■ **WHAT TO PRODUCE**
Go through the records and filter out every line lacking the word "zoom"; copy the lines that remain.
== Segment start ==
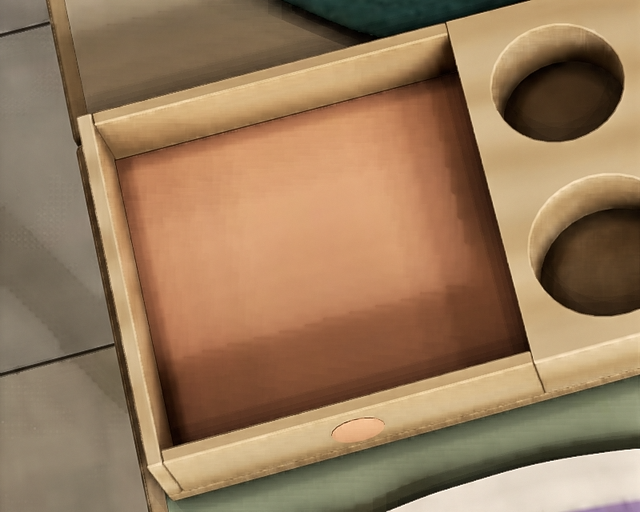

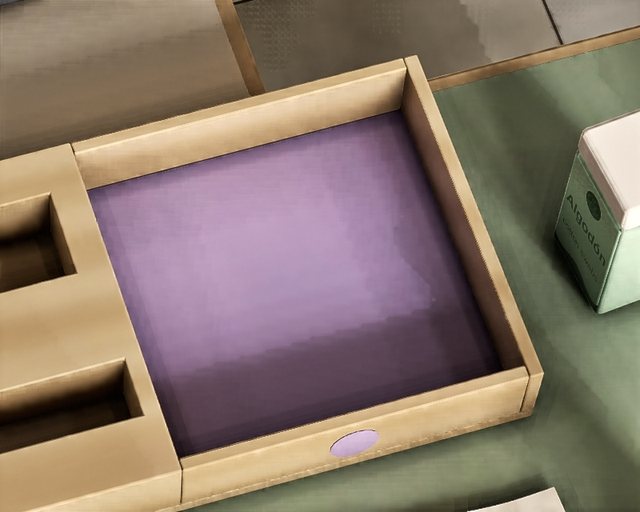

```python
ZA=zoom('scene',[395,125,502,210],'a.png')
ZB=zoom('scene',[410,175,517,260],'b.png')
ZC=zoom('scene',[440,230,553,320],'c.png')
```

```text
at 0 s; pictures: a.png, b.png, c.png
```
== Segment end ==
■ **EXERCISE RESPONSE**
ZA=zoom('scene',[395,125,502,210],'a.png')
ZB=zoom('scene',[410,175,517,260],'b.png')
ZC=zoom('scene',[440,230,553,320],'c.png')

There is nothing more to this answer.